Chez NoDesign, nous nous sommes attelés à la mesure des émissions de gaz à effet de serre pour un client et nous nous sommes alors aperçus qu’il n’y avait, en matière de carbone, aucune traçabilité de la chaîne des sous-traitants. Nous avons donc créé un outil numérique, une sorte de traceur, qui mesure la chaîne du carbone dans la fabrication d’un produit tout au long de son cycle de vie. Par ailleurs, nous essayons de gérer tous nos projets avec éthique. Si l’exposition « Designer(s) du design » doit être amenée à se déplacer, les tables, produites localement, ne prendront ainsi ni la route, ni l’avion, ni le bateau mais seront revendues ou données à des Lillois qui en ont besoin. Chez NoDesign, la seule chose que nous transporterons sera l’immatérialité et les œuvres.
La technologie, à la fois remède et poison
Entre les batteries au lithium et la consommation énergétique des centres de données, l’empreinte environnementale du numérique semble massive…
C’est effectivement une réalité. Comme le disait le regretté Bernard Stiegler, chaque technologie est un « pharmakon » (notion empruntée à Jacques Derrida, qui lui-même l’avait empruntée à Platon, NDLR), soit à la fois un remède et un poison. Au début, le numérique était très frugal (le logiciel d’Apollo tient sur 3 octets de la mémoire de votre ordinateur), il y avait une efficacité dans la manière de coder car les ressources étaient rares.
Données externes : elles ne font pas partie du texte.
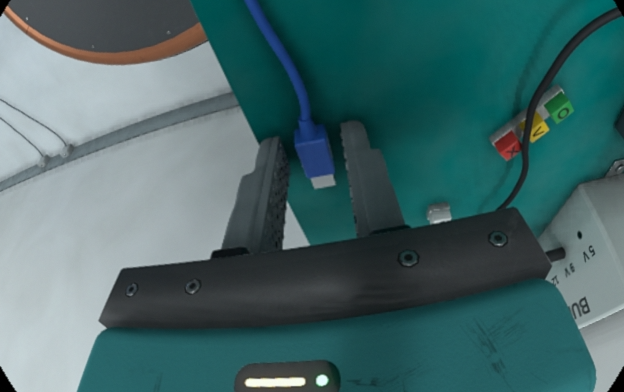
Plus on a avancé, plus on a utilisé la puissance brute absolue. Aujourd’hui, on fait avec le numérique ce qu’on pourrait faire avec un crayon, donc oui, il y a des dérives. Par confort. Par paresse. Cela dit, les gains et les économies de CO2 permis par le numérique, en regard des déplacements ou des traitements des machines, restent positifs.